On our opening reading today, from the book of Judges, God’s people have been oppressed for twenty years by King Jabin. The strength of his oppression is emphasized by the fact that he has nine hundred  iron chariots.

The judges described in this book were not only people who helped citizens resolve conflicts, but also military leaders and charismatic spiritual leaders and sometimes prophets. In our passage this morning, we meet Deborah, the only woman judge in the history of God’s people. Deborah is a highly respected and wise person, People come from long distances to consult her because of her wisdom.

In our passage this morning. God tells Deborah to let Barak know that God wants Barak to fight the dreaded Jabin.  Actually, Barak will be waging war against Sisera, Jabin’s military leader. In the part that is omitted from our lectionary, Barak says he will not lead the troops into battle unless Deborah goes with him. Barak is an excellent general and Deborah is known as an expert military tactician. With the help of another courageous woman, Jael, they defeat Sisera.

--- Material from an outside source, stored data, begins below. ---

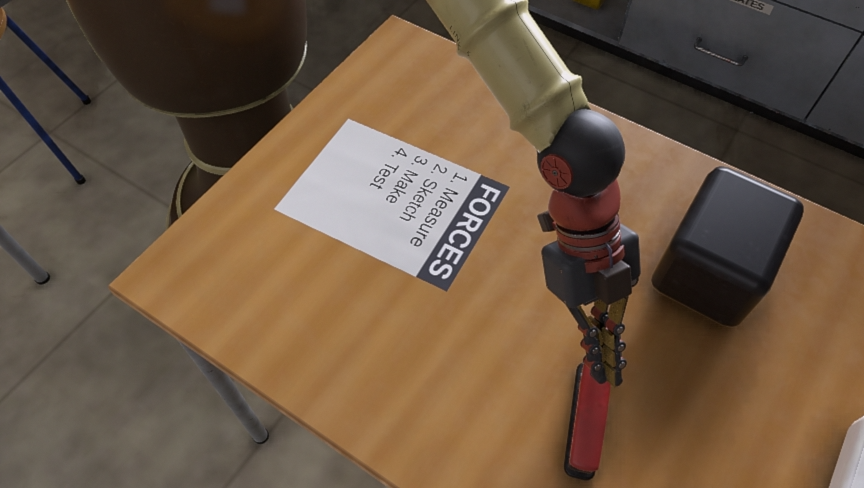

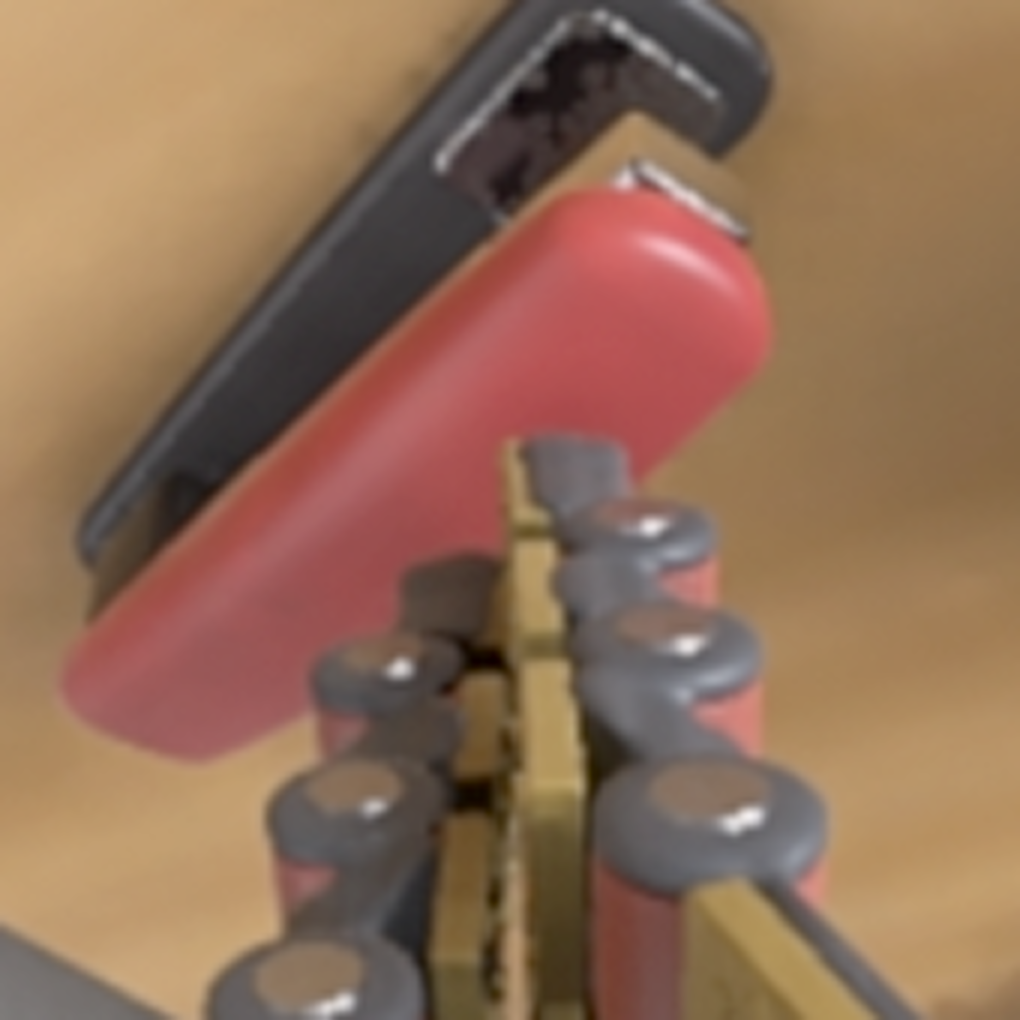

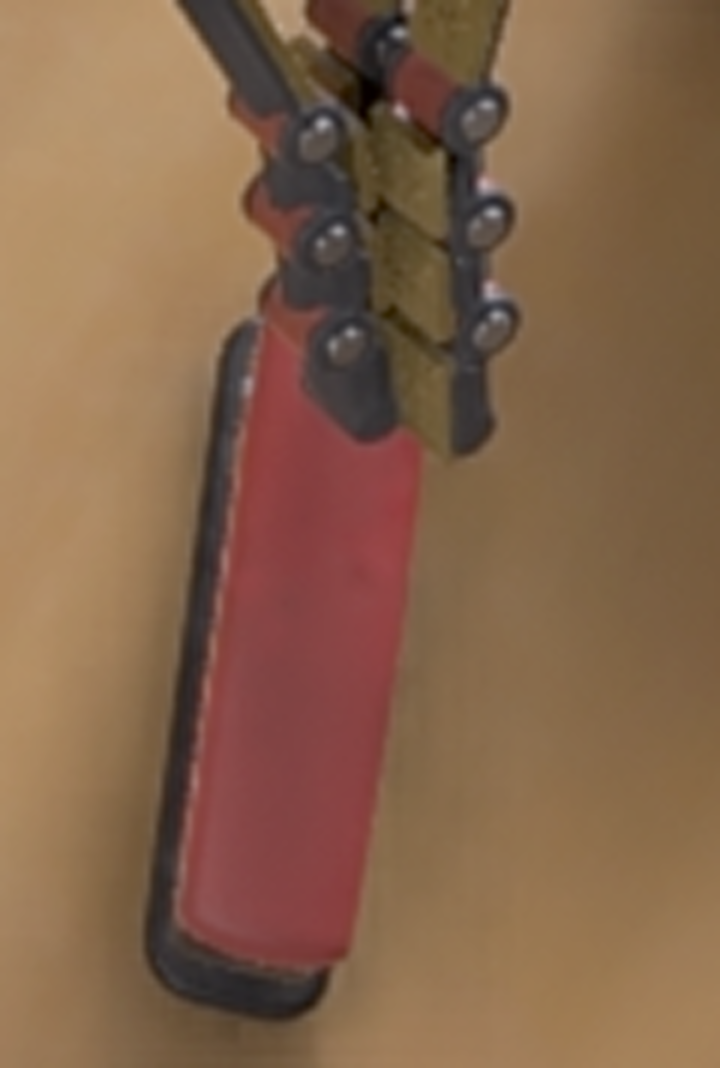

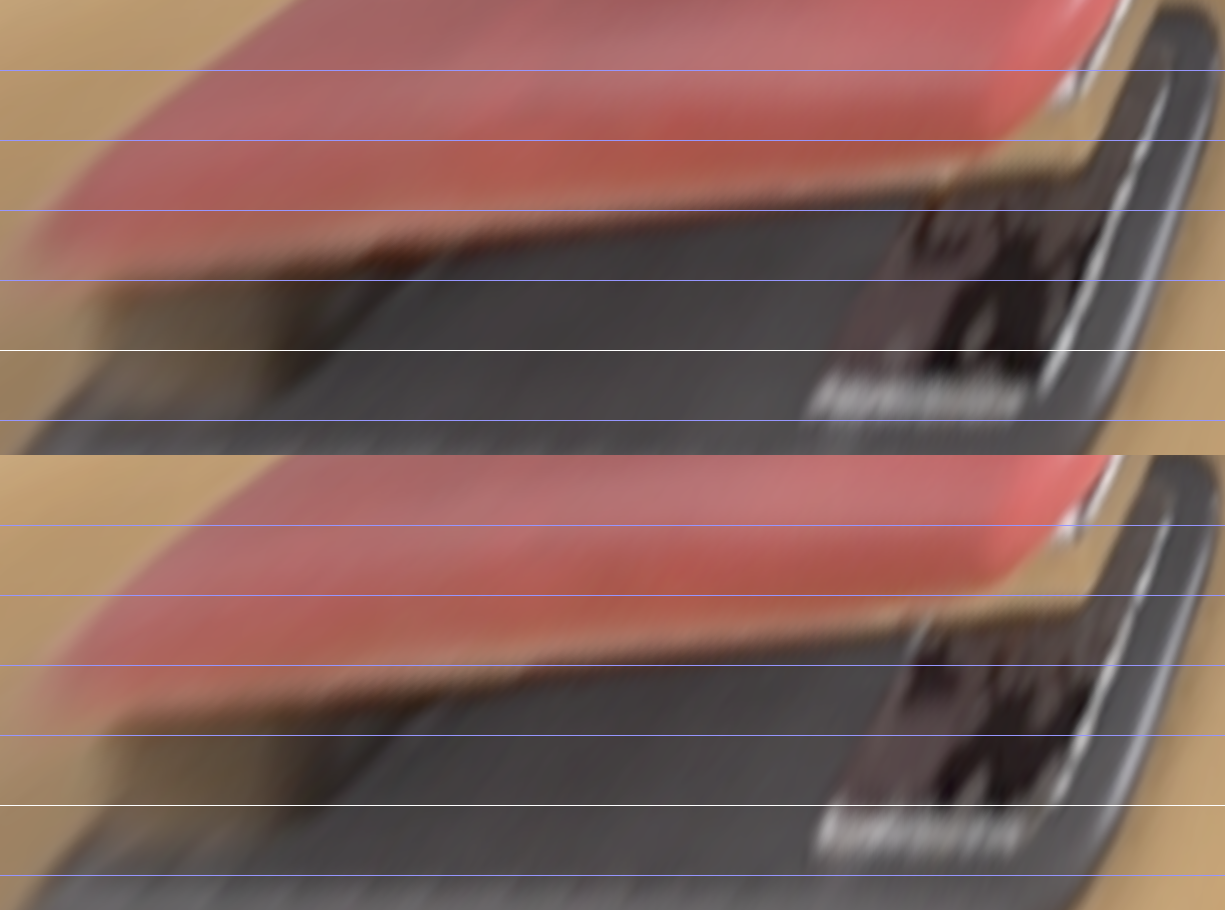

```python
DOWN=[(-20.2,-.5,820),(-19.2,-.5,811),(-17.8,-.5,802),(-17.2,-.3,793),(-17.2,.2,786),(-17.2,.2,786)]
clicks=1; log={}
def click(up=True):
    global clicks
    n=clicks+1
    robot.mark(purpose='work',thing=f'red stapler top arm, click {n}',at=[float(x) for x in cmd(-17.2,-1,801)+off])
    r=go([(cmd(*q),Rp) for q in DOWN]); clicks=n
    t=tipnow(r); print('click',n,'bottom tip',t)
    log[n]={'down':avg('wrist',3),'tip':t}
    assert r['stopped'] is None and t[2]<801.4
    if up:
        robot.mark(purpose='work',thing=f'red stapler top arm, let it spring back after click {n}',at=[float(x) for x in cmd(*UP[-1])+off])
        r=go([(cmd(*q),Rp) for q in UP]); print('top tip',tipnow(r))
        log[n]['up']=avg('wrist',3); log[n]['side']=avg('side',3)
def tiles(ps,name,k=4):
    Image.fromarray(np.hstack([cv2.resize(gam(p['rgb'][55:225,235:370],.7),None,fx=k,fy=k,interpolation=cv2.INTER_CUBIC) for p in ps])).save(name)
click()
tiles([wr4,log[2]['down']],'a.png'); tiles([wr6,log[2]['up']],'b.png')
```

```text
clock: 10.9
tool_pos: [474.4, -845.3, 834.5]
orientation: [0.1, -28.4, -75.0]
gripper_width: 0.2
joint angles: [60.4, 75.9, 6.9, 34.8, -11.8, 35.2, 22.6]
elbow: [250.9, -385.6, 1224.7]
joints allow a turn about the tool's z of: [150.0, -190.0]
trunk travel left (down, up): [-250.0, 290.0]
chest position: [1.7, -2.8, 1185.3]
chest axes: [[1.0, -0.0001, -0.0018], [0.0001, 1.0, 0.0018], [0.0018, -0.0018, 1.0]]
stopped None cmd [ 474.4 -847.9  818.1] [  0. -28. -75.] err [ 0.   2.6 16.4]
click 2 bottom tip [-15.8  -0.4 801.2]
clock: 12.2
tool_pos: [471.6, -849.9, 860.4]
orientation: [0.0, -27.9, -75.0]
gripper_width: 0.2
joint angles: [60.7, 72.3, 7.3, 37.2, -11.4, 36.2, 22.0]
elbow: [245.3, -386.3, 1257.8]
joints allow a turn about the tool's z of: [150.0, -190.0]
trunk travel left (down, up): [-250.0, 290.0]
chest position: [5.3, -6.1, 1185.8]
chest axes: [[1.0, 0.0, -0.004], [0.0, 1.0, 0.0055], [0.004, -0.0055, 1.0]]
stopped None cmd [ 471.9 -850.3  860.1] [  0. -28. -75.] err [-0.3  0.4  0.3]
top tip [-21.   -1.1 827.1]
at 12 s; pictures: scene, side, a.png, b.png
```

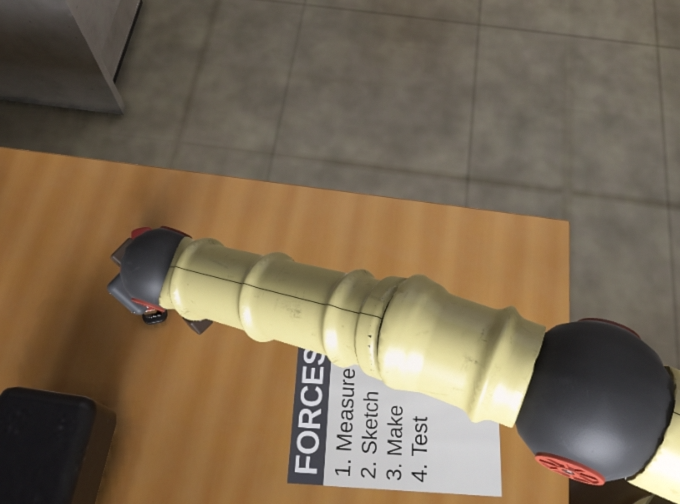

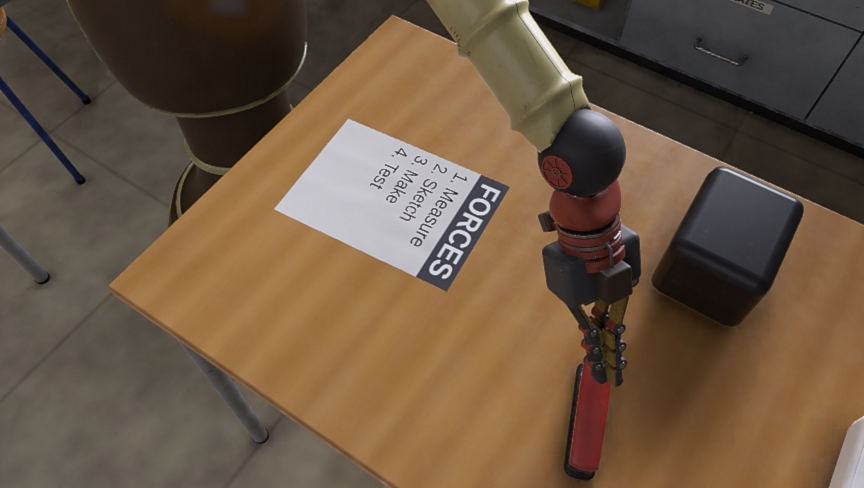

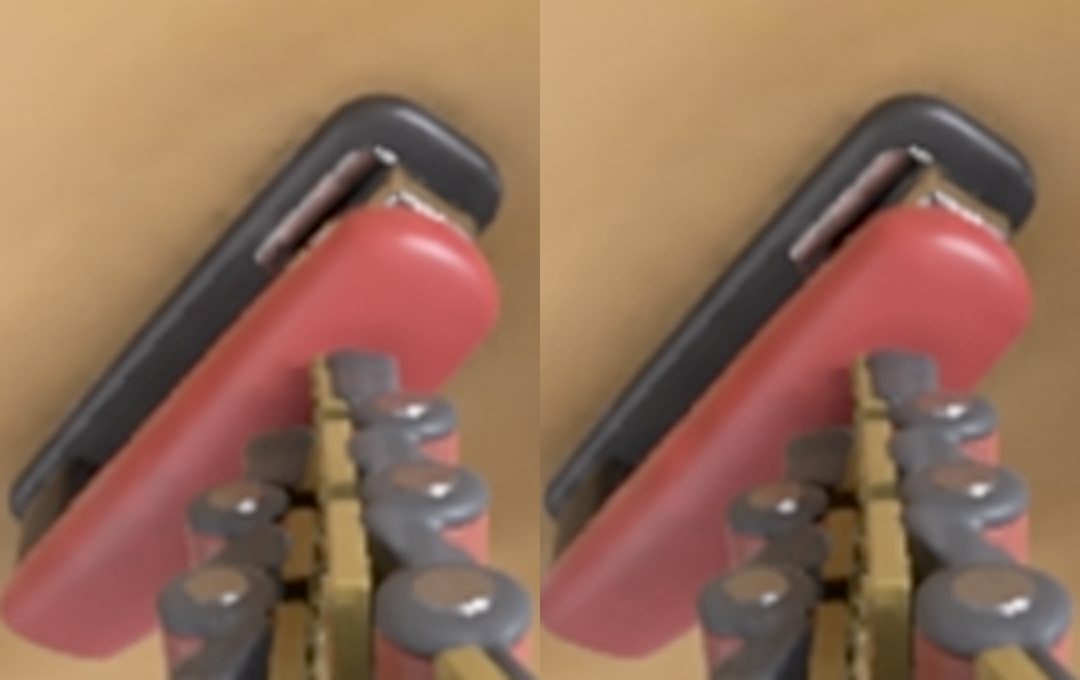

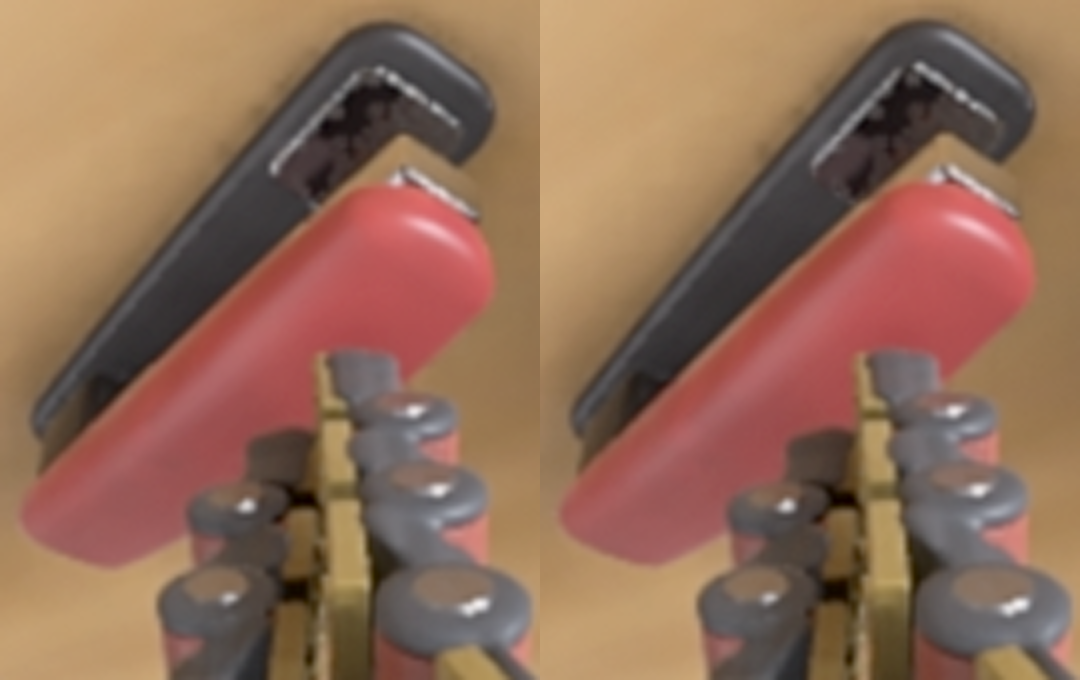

Scholars tell us that the Book of Judges describes events dating back to the twelfth and thirteenth centuries before the birth of our Lord. It is encouraging to think that God’s people had a woman such as Deborah as a spiritual, legal, and military leader thirty-four hundred years ago. All these centuries later, we have elected our first woman Vice-President.

In our reading from Thessalonians, we are reminded that we are “children of the light” and we are called to “put on the breastplate of faith and love, and for a helmet the hope of salvation”

In our gospel, a man goes on a journey and gives five talents fo one servant, two talents to another, and one talent to another. As we know, back in those days, the gold coin known as a talent was worth a huge amount of money. After a long time, the man comes back. The servants who were given the five talents and the two talents have each doubled the money given. If we use our talents well, we receive two things—more responsibility and the joy of our master. But the servant who was afraid buried his talent. His fear paralyzed him.

God is a loving God who gives each of us and all of us gifts to be used. Gifts of music, gifts of listening to others and offering God’s healing, strength and hope; gifts of nurturing and rescuing animals; keeping the books, doing audits, gifts of serving our communities by counting ballots; gifts of working with the historical society, gifts of faith and love shared with many people. So many gifts that you all are exercising every day of your lives.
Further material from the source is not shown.